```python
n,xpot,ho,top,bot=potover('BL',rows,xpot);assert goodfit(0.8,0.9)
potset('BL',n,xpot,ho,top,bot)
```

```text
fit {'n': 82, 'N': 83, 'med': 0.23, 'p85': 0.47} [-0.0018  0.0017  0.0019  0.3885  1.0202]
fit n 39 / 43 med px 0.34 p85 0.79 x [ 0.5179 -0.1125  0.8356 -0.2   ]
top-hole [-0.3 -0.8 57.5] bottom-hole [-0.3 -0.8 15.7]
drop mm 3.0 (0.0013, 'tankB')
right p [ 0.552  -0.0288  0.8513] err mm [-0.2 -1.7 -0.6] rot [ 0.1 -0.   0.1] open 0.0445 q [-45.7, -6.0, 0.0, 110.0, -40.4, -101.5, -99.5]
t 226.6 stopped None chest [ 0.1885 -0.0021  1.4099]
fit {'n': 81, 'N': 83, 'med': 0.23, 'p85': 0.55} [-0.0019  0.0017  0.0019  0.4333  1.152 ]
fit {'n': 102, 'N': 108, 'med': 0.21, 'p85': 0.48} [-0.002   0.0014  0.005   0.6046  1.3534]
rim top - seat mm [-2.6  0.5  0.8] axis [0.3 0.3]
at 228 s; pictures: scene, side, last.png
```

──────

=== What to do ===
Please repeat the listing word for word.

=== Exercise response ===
```python
n,xpot,ho,top,bot=potover('BL',rows,xpot);assert goodfit(0.8,0.9)
potset('BL',n,xpot,ho,top,bot)
```

```text
fit {'n': 82, 'N': 83, 'med': 0.23, 'p85': 0.47} [-0.0018  0.0017  0.0019  0.3885  1.0202]
fit n 39 / 43 med px 0.34 p85 0.79 x [ 0.5179 -0.1125  0.8356 -0.2   ]
top-hole [-0.3 -0.8 57.5] bottom-hole [-0.3 -0.8 15.7]
drop mm 3.0 (0.0013, 'tankB')
right p [ 0.552  -0.0288  0.8513] err mm [-0.2 -1.7 -0.6] rot [ 0.1 -0.   0.1] open 0.0445 q [-45.7, -6.0, 0.0, 110.0, -40.4, -101.5, -99.5]
t 226.6 stopped None chest [ 0.1885 -0.0021  1.4099]
fit {'n': 81, 'N': 83, 'med': 0.23, 'p85': 0.55} [-0.0019  0.0017  0.0019  0.4333  1.152 ]
fit {'n': 102, 'N': 108, 'med': 0.21, 'p85': 0.48} [-0.002   0.0014  0.005   0.6046  1.3534]
rim top - seat mm [-2.6  0.5  0.8] axis [0.3 0.3]
at 228 s; pictures: scene, side, last.png
```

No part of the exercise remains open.